Developers guide
Chapter 5
Copyright © 2008-2013 Inverse inc.
Configuration 24
By default no DHCP Server should be running on that interface where you are sending the requests. This
is by design otherwise PacketFence would reply to the DHCP requests which would be a bad thing.
Obtain a copy of the DHCP traffic
Get a copy of all the DHCP Traffic to a dedicated physical interface in the PacketFence server and
run pfdhcplistener on that interface. It will involve configuring your switch properly to perform port
mirroring (aka network span) and adding in PacketFence the proper interface statement at the operating
system level and in pf.conf.
/etc/sysconfig/network-scripts/ifcfg-eth2:
DEVICE=eth2
ONBOOT=yes
BOOTPROTO=none
Add to pf.conf: (IPs are not important they are there only so that PacketFence will start)
[interface eth2]
mask=255.255.255.0
type=dhcp-listener
gateway=192.168.1.5
ip=192.168.1.1
Restart PacketFence and you should be good to go.
Interface in every VLAN
Because DHCP traffic is broadcast traffic, an alternative for small networks with few local VLANs is to
put a VLAN interface for every VLAN on the PacketFence server and have a pfdhcplistener listen on
that VLAN interface.
On the network side you need to make sure that the VLAN truly reaches all the way from your client to
your DHCP infrastructure up to the PacketFence server.
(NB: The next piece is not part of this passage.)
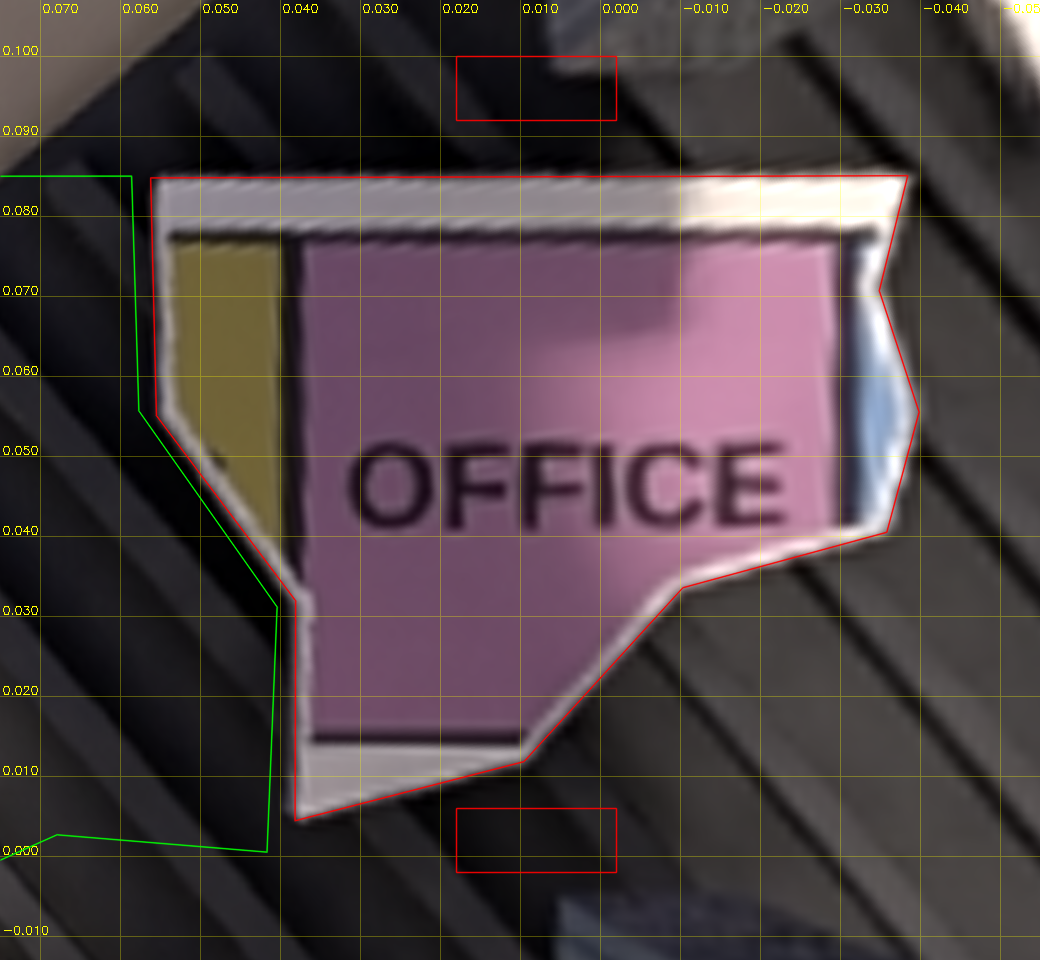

On the PacketFence side, first you need an operating system VLAN interface like the one below. Stored
in /etc/sysconfig/network-scripts/ifcfg-eth0.1010:
# Engineering VLAN
DEVICE=eth0.1010
ONBOOT=yes
BOOTPROTO=static
IPADDR=10.0.101.4
NETMASK=255.255.255.0
VLAN=yes
Then you need to specify in pf.conf that you are interested in that VLAN’s DHCP by setting type to
dhcp-listener.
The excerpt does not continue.